Every moment in America post 9/11, in accordance to foreign policy, is critical. The results of the attack were perceived differently from both sides of the newly phrased “war on terror.” For the victims of the attack, revenge, justice and security were envisioned and for the attackers, revenge and justice were achieved. The newly imposed threats called upon swift and dramatic changes in the policymakers tactics in order to combat the massive blow to their infrastructure. The policymakers answered with the Bush Doctrine. After witnessing the attempt, in many aspects successful, the Obama administration is attempting another route. The Obama administration wishes to expose the tactics, that can be proven a success, and follow the guidelines of upholding its administrations democratic values . The Bush administration was successful in protecting its citizens from mass-murder terror attacks for the duration of its terms and has been replaced by an administration that upholds very different measures in combating terror. This paper will explore the legally approved torture tactics approved by the Bush administration in Guantanamo Bay, to the dismantlement of the prison and court-bound procedures taken by the Obama administration.

America under attack

Regardless of what policy was held or whether intelligence was faulted, the attack on 9/11 left the Bush administration and America the victims of a new and unconventional war. As Bush was flying back to Washington with little early information given, including only 'the confirmation of two commercial airliners crashing into the World Trade Center and Osama Bin Ladin as the main suspect, as well as flying over the sight of the pentagon on fire,'[1] Bush was quoted as saying “That's 21st century warfare you have just witnessed.”[2] Bush had to shift all his concentration away from domestic issues to the new war on terror, and the new threats that followed. The Bush doctrine addressed a large variety of subjects, but this paper will explore the Bush administrations tactics in prisoner treatment in Guantanamo Bay. Firstly, the 9/11 Commission Report discusses its intentions of how it will uphold international law in accordance with the Geneva Convention. The recommendation states the following, “The United States should engage its friends in developing a common coalition approach toward the detention and humane treatment of captured terrorists.”[3] The key point that needs to be noted in this recommendation is the sentence that follows, “New principles might draw upon Article 3 of the Geneva Conventions on the law of armed conflict.”[4] This sentence is crucial for how the Bush administration recognizes the Geneva Conventions details, the word “might” makes this recommendation open to interpretation. This leads to the second point, Bush's 'decision to announce that detainees of Guantanamo Bay captured in the war on terror would be tried by secret military tribunals. Following an initial outcry accusing Bush of dismissing the Geneva Convention,'[5] the Defense Departments case for this announcement, 'after reports surfaced of inhuman abuse to the prisoners, was followed with an argument of historical proof of how both Presidents Lincoln and Roosevelt used military tribunals for non lawful combatants, concluding that Al-Qaeda operatives were not covered by the Geneva Convention as they are not part of any legally constituted army.'[6]

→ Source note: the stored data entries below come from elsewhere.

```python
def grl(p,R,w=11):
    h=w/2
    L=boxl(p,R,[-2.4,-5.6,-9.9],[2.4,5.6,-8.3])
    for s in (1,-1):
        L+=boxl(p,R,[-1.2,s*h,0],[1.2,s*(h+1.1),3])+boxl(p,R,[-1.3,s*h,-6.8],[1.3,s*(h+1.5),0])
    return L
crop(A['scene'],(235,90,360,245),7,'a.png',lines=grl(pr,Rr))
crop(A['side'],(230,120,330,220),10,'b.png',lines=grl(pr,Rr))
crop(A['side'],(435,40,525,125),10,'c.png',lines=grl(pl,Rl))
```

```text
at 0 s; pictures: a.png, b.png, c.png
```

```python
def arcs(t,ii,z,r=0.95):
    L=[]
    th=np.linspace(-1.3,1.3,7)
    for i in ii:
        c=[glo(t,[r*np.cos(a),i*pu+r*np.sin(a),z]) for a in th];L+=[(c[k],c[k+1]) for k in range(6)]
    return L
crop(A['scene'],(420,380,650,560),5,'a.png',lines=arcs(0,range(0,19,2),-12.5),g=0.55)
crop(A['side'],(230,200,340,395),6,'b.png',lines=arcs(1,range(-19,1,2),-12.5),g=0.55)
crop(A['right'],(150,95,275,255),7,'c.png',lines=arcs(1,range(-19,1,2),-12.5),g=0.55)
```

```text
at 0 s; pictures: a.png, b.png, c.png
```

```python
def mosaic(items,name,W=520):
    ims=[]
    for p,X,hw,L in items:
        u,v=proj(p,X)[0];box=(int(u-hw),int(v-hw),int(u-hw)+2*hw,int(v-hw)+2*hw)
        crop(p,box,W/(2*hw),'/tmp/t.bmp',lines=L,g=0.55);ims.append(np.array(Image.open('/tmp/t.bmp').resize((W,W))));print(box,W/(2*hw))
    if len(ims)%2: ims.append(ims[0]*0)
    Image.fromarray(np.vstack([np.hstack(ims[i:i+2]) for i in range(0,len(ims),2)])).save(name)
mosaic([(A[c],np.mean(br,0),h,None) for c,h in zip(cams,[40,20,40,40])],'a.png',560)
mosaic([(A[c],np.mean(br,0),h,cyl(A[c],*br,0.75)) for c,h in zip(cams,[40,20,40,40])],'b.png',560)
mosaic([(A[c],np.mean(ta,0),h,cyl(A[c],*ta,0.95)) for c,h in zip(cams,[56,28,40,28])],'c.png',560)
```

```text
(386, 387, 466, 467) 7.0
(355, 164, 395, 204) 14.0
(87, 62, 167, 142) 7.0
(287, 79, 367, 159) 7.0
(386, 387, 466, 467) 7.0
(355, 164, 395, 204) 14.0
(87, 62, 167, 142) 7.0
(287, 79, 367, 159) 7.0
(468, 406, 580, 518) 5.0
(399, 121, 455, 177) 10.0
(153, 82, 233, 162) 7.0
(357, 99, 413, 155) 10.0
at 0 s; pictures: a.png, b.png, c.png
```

Prevention through torture tactics

Since 9/11, there has been numerous large scale terror attacks worldwide, including London, Madrid and Mumbai. This begs the question, was the Bush administrations' tactics on prisoner treatment in Guantanamo Bay successful in keeping America safe from another large scale terror attack? The Bush administrations lawyers argued their case by citing “the sometimes vague language of the Geneva Conventions to support the idea that interrogators should not be bound by ironclad rules.”[7] They...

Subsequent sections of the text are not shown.